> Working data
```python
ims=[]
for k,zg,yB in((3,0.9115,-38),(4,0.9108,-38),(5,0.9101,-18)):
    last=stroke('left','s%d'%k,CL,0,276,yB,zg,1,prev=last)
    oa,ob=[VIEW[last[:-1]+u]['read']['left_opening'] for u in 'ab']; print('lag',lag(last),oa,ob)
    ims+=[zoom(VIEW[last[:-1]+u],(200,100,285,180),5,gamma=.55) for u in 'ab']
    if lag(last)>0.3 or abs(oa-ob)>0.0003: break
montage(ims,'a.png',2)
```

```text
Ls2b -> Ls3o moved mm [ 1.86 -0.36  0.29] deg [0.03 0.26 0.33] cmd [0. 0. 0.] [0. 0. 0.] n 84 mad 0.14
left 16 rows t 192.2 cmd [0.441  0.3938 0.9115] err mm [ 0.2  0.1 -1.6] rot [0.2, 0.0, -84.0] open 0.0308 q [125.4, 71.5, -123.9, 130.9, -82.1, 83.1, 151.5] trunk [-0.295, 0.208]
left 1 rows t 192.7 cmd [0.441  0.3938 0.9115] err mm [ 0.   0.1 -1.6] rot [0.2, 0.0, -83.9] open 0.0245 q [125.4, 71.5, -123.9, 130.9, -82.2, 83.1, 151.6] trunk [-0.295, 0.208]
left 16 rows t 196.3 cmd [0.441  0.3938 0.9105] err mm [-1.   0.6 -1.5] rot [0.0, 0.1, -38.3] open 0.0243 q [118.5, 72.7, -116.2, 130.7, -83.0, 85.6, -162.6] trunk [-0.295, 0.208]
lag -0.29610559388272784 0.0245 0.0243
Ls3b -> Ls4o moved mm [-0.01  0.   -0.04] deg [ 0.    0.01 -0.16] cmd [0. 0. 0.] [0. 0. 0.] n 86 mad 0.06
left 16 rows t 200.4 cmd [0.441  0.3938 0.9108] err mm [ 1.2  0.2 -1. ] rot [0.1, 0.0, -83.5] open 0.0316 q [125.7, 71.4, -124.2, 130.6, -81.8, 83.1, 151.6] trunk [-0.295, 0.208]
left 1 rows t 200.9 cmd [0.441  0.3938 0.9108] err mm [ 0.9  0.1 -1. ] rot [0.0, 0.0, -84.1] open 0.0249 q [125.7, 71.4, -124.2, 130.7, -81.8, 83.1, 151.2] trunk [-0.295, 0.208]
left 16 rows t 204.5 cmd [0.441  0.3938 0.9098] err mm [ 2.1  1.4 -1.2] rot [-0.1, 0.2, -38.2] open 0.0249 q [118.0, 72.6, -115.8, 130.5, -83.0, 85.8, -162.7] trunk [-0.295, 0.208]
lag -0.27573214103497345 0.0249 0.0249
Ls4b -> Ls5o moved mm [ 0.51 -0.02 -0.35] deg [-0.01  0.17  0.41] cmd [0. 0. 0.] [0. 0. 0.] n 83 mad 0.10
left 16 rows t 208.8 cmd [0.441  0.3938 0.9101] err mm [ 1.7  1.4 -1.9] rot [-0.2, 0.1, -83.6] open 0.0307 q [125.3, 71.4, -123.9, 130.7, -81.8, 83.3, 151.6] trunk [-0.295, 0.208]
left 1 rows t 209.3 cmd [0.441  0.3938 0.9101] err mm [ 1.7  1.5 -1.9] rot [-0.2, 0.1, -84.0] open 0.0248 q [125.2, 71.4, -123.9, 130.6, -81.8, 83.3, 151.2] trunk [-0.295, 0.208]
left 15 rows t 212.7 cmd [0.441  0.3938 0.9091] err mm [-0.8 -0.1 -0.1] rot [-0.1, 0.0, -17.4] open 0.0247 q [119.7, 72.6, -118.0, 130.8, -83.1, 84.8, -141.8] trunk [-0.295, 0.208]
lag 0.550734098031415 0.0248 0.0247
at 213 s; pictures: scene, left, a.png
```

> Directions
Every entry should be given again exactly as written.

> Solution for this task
```python
ims=[]
for k,zg,yB in((3,0.9115,-38),(4,0.9108,-38),(5,0.9101,-18)):
    last=stroke('left','s%d'%k,CL,0,276,yB,zg,1,prev=last)
    oa,ob=[VIEW[last[:-1]+u]['read']['left_opening'] for u in 'ab']; print('lag',lag(last),oa,ob)
    ims+=[zoom(VIEW[last[:-1]+u],(200,100,285,180),5,gamma=.55) for u in 'ab']
    if lag(last)>0.3 or abs(oa-ob)>0.0003: break
montage(ims,'a.png',2)
```

```text
Ls2b -> Ls3o moved mm [ 1.86 -0.36  0.29] deg [0.03 0.26 0.33] cmd [0. 0. 0.] [0. 0. 0.] n 84 mad 0.14
left 16 rows t 192.2 cmd [0.441  0.3938 0.9115] err mm [ 0.2  0.1 -1.6] rot [0.2, 0.0, -84.0] open 0.0308 q [125.4, 71.5, -123.9, 130.9, -82.1, 83.1, 151.5] trunk [-0.295, 0.208]
left 1 rows t 192.7 cmd [0.441  0.3938 0.9115] err mm [ 0.   0.1 -1.6] rot [0.2, 0.0, -83.9] open 0.0245 q [125.4, 71.5, -123.9, 130.9, -82.2, 83.1, 151.6] trunk [-0.295, 0.208]
left 16 rows t 196.3 cmd [0.441  0.3938 0.9105] err mm [-1.   0.6 -1.5] rot [0.0, 0.1, -38.3] open 0.0243 q [118.5, 72.7, -116.2, 130.7, -83.0, 85.6, -162.6] trunk [-0.295, 0.208]
lag -0.29610559388272784 0.0245 0.0243
Ls3b -> Ls4o moved mm [-0.01  0.   -0.04] deg [ 0.    0.01 -0.16] cmd [0. 0. 0.] [0. 0. 0.] n 86 mad 0.06
left 16 rows t 200.4 cmd [0.441  0.3938 0.9108] err mm [ 1.2  0.2 -1. ] rot [0.1, 0.0, -83.5] open 0.0316 q [125.7, 71.4, -124.2, 130.6, -81.8, 83.1, 151.6] trunk [-0.295, 0.208]
left 1 rows t 200.9 cmd [0.441  0.3938 0.9108] err mm [ 0.9  0.1 -1. ] rot [0.0, 0.0, -84.1] open 0.0249 q [125.7, 71.4, -124.2, 130.7, -81.8, 83.1, 151.2] trunk [-0.295, 0.208]
left 16 rows t 204.5 cmd [0.441  0.3938 0.9098] err mm [ 2.1  1.4 -1.2] rot [-0.1, 0.2, -38.2] open 0.0249 q [118.0, 72.6, -115.8, 130.5, -83.0, 85.8, -162.7] trunk [-0.295, 0.208]
lag -0.27573214103497345 0.0249 0.0249
Ls4b -> Ls5o moved mm [ 0.51 -0.02 -0.35] deg [-0.01  0.17  0.41] cmd [0. 0. 0.] [0. 0. 0.] n 83 mad 0.10
left 16 rows t 208.8 cmd [0.441  0.3938 0.9101] err mm [ 1.7  1.4 -1.9] rot [-0.2, 0.1, -83.6] open 0.0307 q [125.3, 71.4, -123.9, 130.7, -81.8, 83.3, 151.6] trunk [-0.295, 0.208]
left 1 rows t 209.3 cmd [0.441  0.3938 0.9101] err mm [ 1.7  1.5 -1.9] rot [-0.2, 0.1, -84.0] open 0.0248 q [125.2, 71.4, -123.9, 130.6, -81.8, 83.3, 151.2] trunk [-0.295, 0.208]
left 15 rows t 212.7 cmd [0.441  0.3938 0.9091] err mm [-0.8 -0.1 -0.1] rot [-0.1, 0.0, -17.4] open 0.0247 q [119.7, 72.6, -118.0, 130.8, -83.1, 84.8, -141.8] trunk [-0.295, 0.208]
lag 0.550734098031415 0.0248 0.0247
at 213 s; pictures: scene, left, a.png
```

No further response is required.